Em maio de 2006, com o apoio da Capes e da Fapesp, a Sociedade Brasileira de Computação (SBC) promoveu o seminário “Grandes Desafios da Pesquisa em Computação no Brasil – 2006 – 2016”, do qual resultou relatório redigido pelos 26 participantes, entre os quais se incluía a professora Maria Cecília Calani Baranauskas, do Instituto de Computação (IC) da Unicamp. As propostas encaminhadas à SBC e previamente selecionadas foram inicialmente apresentadas no seminário de forma resumida. Depois, grupos de trabalho as consolidaram em cinco desafios. Um deles propõe o “acesso participativo e universal do cidadão brasileiro ao conhecimento”. A professora se envolveu efetivamente de forma prática no tema ao participar, por meio de edital publicado no ano passado pela Fapesp, de projeto por ela coordenado, denominado E-Cidadania, que recebeu também a adesão da Secretaria da Cidadania da Prefeitura de Campinas.

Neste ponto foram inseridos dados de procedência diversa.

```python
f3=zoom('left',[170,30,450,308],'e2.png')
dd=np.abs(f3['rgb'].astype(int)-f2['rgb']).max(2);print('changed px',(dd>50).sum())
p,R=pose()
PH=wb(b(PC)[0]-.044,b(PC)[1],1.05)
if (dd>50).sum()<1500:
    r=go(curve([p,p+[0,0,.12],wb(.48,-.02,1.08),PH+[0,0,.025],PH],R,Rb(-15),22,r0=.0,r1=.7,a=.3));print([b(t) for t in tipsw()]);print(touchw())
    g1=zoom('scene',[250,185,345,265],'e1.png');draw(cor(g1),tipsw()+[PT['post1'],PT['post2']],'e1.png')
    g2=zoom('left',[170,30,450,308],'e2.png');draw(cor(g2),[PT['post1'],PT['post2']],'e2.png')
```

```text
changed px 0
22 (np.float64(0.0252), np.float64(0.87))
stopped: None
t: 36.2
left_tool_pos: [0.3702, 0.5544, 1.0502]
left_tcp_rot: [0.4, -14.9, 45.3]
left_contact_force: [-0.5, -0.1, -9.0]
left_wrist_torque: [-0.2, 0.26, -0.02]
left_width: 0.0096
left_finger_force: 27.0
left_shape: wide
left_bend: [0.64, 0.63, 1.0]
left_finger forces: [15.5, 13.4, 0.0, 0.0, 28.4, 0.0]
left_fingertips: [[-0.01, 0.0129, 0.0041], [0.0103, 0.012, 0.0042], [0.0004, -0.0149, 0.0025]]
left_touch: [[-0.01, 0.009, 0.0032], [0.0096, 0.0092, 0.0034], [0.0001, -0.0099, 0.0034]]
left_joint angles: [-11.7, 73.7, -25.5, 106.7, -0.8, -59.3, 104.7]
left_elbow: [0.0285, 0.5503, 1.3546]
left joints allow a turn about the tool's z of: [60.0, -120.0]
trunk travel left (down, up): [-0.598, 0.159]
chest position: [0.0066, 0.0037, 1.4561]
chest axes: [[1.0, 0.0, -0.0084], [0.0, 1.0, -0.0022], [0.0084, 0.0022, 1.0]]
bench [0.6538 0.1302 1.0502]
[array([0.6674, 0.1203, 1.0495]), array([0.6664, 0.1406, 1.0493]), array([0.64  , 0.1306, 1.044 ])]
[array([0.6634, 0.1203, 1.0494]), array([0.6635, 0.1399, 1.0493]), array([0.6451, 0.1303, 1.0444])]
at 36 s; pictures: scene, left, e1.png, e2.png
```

A iniciativa tem como objetivo estudar como levar os sistemas computacionais à população em geral de modo que ela consiga compartilhar informações – como troca de produtos, serviços, idéias, bens e atividades correlatas – através de uma rede social inclusiva, das quais a rede de relacionamento Orkut constitui um exemplo, entre outros existentes. Mas com a diferença de que o design dos sistemas em voga, explica a pesquisadora, não teve a preocupação de facilitar o acesso de todos os segmentos sociais. “Então, nos cabe pensar como criar essa interface de tal maneira que as pessoas olhem para o monitor e saibam o que fazer, que consigam entender e usar o sistema comunicando-se e trocando informações e oferecendo serviços. Enfim, que o utilizem para o que lhes interessa”.

É verdade que através de redes computacionais todos podem compartilhar os mais diferentes recursos – hardware, dados, software, informação visual e sonora – facilitados pela disponibilidade das redes de comunicação com banda larga, associada aos dispositivos moveis e à computação ubíqua. Entretanto, tais disponibilidades não são sinônimas de facilidade de uso e de acesso universal. Existem barreiras tecnológicas, educacionais, culturais, sociais e econômicas que impedem o acesso e a interação.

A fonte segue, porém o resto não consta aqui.